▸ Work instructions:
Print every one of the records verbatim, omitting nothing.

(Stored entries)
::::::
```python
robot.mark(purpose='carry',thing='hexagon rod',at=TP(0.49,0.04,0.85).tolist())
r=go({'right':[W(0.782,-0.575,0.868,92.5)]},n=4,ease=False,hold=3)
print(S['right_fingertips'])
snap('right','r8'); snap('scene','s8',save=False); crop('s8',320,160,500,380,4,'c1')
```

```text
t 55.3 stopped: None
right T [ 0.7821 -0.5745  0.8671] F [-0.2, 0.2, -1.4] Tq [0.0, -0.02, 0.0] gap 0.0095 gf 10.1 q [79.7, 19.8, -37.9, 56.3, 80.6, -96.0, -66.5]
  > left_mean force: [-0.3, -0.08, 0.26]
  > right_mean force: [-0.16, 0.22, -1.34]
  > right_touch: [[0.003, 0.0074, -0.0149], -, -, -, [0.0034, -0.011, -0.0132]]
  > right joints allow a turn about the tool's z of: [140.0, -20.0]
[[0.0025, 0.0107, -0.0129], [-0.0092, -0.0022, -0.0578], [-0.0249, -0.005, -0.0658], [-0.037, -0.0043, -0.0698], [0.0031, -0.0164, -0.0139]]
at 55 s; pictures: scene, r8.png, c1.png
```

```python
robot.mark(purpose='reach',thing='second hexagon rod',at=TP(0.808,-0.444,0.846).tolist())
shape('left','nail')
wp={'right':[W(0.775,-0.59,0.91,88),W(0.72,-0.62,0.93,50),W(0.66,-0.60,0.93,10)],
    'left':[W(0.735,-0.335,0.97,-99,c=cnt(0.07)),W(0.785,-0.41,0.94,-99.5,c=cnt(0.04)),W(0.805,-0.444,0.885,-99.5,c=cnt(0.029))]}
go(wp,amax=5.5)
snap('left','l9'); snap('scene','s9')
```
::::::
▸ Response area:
```python
robot.mark(purpose='carry',thing='hexagon rod',at=TP(0.49,0.04,0.85).tolist())
r=go({'right':[W(0.782,-0.575,0.868,92.5)]},n=4,ease=False,hold=3)
print(S['right_fingertips'])
snap('right','r8'); snap('scene','s8',save=False); crop('s8',320,160,500,380,4,'c1')
```

```text
t 55.3 stopped: None
right T [ 0.7821 -0.5745  0.8671] F [-0.2, 0.2, -1.4] Tq [0.0, -0.02, 0.0] gap 0.0095 gf 10.1 q [79.7, 19.8, -37.9, 56.3, 80.6, -96.0, -66.5]
  > left_mean force: [-0.3, -0.08, 0.26]
  > right_mean force: [-0.16, 0.22, -1.34]
  > right_touch: [[0.003, 0.0074, -0.0149], -, -, -, [0.0034, -0.011, -0.0132]]
  > right joints allow a turn about the tool's z of: [140.0, -20.0]
[[0.0025, 0.0107, -0.0129], [-0.0092, -0.0022, -0.0578], [-0.0249, -0.005, -0.0658], [-0.037, -0.0043, -0.0698], [0.0031, -0.0164, -0.0139]]
at 55 s; pictures: scene, r8.png, c1.png
```

```python
robot.mark(purpose='reach',thing='second hexagon rod',at=TP(0.808,-0.444,0.846).tolist())
shape('left','nail')
wp={'right':[W(0.775,-0.59,0.91,88),W(0.72,-0.62,0.93,50),W(0.66,-0.60,0.93,10)],
    'left':[W(0.735,-0.335,0.97,-99,c=cnt(0.07)),W(0.785,-0.41,0.94,-99.5,c=cnt(0.04)),W(0.805,-0.444,0.885,-99.5,c=cnt(0.029))]}
go(wp,amax=5.5)
snap('left','l9'); snap('scene','s9')
```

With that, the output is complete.